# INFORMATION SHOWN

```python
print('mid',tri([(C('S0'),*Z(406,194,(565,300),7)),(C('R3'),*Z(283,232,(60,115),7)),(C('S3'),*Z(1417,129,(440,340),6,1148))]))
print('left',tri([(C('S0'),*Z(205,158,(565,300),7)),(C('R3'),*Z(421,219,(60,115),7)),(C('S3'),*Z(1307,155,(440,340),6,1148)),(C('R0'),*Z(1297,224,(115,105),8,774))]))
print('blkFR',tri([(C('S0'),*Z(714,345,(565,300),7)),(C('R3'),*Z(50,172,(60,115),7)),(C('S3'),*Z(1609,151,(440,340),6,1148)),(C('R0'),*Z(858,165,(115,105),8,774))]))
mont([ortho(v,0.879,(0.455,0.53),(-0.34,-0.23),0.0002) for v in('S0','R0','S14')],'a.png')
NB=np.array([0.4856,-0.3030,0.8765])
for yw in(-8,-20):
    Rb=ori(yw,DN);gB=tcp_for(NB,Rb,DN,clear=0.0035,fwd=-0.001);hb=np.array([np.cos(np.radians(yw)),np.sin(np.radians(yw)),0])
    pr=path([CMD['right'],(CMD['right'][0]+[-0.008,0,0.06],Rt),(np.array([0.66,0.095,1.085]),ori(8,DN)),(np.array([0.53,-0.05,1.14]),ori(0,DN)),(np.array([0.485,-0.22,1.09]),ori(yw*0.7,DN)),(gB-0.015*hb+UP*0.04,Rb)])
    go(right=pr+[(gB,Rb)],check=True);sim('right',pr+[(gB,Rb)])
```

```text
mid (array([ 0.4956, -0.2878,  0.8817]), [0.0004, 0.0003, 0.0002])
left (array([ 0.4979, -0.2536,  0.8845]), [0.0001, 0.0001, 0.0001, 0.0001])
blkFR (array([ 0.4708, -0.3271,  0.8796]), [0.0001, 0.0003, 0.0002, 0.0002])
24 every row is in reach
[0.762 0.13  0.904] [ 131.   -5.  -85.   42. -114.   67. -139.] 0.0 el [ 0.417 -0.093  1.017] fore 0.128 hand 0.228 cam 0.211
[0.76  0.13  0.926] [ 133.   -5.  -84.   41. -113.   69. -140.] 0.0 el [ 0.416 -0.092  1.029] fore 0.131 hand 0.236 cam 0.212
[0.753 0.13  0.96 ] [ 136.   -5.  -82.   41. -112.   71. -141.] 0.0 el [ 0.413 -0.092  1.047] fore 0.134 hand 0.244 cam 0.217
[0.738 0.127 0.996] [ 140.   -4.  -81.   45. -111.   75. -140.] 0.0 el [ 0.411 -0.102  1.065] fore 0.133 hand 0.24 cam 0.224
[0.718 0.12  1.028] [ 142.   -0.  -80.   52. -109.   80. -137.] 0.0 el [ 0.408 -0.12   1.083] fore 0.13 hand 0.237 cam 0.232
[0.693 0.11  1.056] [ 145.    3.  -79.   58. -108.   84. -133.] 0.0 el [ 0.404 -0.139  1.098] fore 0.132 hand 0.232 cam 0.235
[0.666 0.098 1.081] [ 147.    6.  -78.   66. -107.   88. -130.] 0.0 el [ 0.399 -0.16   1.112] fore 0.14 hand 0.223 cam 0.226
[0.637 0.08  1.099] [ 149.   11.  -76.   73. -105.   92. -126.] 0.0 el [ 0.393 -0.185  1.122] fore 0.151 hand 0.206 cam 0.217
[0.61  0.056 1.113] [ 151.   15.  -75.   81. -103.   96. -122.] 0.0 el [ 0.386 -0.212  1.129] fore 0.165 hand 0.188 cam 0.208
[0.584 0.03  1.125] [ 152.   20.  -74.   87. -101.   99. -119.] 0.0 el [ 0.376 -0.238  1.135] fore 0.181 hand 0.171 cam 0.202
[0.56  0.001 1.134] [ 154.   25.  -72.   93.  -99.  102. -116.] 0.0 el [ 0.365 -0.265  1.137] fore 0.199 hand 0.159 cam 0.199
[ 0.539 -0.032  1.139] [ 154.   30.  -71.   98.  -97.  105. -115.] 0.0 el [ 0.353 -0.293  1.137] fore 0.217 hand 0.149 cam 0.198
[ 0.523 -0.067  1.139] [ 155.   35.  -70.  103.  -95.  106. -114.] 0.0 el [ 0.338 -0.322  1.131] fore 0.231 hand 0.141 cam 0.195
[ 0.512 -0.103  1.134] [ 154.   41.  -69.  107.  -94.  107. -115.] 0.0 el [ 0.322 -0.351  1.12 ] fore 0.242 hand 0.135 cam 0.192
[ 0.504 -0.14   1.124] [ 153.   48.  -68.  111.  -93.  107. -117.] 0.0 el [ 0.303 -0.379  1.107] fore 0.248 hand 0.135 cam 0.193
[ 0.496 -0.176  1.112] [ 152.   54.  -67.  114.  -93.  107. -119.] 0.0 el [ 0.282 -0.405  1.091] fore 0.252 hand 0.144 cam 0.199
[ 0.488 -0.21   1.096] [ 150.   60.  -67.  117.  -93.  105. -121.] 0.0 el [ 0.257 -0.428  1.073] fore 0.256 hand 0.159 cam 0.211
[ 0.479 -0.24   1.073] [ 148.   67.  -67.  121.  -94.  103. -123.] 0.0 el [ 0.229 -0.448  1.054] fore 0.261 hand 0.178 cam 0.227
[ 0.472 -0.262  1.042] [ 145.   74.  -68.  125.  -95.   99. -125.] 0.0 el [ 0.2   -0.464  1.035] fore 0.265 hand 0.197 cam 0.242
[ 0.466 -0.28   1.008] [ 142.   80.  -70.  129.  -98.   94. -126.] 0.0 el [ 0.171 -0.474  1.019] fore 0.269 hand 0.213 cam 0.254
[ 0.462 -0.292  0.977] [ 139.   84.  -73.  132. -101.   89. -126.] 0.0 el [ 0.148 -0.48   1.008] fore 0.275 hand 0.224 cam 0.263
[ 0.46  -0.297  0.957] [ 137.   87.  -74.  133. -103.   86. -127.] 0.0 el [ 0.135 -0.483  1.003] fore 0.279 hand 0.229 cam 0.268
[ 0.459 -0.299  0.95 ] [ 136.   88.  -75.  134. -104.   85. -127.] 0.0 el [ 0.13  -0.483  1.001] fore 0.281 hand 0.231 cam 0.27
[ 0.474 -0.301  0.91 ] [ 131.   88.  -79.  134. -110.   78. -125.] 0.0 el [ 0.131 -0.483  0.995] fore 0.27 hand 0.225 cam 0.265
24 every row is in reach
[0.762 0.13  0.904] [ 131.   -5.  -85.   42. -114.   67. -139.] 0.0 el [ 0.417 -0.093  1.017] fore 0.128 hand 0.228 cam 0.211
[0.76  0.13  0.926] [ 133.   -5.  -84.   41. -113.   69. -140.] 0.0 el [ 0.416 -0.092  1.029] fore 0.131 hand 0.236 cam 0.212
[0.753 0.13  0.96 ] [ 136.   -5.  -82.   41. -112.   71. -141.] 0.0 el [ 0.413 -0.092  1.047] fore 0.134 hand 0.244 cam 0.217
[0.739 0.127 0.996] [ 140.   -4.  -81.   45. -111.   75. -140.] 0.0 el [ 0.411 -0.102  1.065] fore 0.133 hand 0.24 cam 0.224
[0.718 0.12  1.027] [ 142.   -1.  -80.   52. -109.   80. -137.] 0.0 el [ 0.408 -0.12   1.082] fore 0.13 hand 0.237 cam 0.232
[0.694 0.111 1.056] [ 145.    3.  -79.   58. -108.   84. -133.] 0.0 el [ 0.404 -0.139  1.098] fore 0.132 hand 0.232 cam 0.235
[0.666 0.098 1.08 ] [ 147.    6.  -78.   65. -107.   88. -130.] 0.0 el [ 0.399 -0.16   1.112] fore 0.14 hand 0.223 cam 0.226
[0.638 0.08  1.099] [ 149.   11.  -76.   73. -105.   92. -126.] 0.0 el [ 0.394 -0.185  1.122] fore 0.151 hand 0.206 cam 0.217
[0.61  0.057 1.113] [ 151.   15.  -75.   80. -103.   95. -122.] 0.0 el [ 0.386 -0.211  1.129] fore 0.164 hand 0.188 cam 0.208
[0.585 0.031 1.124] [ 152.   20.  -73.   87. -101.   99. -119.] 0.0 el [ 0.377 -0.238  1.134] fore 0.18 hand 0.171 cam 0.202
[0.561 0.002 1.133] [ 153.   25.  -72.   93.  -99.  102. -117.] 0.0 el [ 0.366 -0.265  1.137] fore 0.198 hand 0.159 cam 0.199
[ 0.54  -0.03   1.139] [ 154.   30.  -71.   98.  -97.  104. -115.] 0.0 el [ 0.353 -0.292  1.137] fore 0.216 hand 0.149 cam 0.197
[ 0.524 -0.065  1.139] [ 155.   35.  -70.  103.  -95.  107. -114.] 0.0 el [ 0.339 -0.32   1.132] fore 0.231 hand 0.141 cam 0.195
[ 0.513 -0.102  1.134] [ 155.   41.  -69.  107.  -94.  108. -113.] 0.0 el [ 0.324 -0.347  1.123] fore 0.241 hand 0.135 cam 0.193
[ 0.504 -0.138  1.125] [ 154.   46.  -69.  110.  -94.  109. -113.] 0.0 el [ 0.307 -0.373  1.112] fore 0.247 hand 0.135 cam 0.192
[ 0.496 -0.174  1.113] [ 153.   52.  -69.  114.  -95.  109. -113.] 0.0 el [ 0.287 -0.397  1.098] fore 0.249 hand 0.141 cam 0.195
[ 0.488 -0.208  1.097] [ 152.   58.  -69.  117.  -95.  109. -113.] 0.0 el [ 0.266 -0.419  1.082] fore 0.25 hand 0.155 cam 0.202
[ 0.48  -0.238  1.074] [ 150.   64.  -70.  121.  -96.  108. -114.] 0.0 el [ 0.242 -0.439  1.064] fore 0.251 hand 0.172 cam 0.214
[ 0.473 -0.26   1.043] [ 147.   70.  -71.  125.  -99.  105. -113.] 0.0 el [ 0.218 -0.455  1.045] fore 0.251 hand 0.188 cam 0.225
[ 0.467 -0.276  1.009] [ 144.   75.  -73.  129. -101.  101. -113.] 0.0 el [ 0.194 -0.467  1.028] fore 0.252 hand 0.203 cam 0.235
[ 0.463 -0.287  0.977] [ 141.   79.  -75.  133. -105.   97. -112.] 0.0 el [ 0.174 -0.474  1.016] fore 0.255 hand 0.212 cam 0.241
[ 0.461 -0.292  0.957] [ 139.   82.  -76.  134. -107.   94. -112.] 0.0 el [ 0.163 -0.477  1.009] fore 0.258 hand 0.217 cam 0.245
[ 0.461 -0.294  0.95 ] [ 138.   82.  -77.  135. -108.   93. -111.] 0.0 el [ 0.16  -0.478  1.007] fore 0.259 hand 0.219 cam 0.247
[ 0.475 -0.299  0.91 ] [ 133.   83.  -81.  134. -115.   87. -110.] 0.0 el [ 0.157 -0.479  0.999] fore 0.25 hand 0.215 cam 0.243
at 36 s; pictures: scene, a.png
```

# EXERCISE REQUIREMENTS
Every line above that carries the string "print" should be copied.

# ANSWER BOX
print('mid',tri([(C('S0'),*Z(406,194,(565,300),7)),(C('R3'),*Z(283,232,(60,115),7)),(C('S3'),*Z(1417,129,(440,340),6,1148))]))
print('left',tri([(C('S0'),*Z(205,158,(565,300),7)),(C('R3'),*Z(421,219,(60,115),7)),(C('S3'),*Z(1307,155,(440,340),6,1148)),(C('R0'),*Z(1297,224,(115,105),8,774))]))
print('blkFR',tri([(C('S0'),*Z(714,345,(565,300),7)),(C('R3'),*Z(50,172,(60,115),7)),(C('S3'),*Z(1609,151,(440,340),6,1148)),(C('R0'),*Z(858,165,(115,105),8,774))]))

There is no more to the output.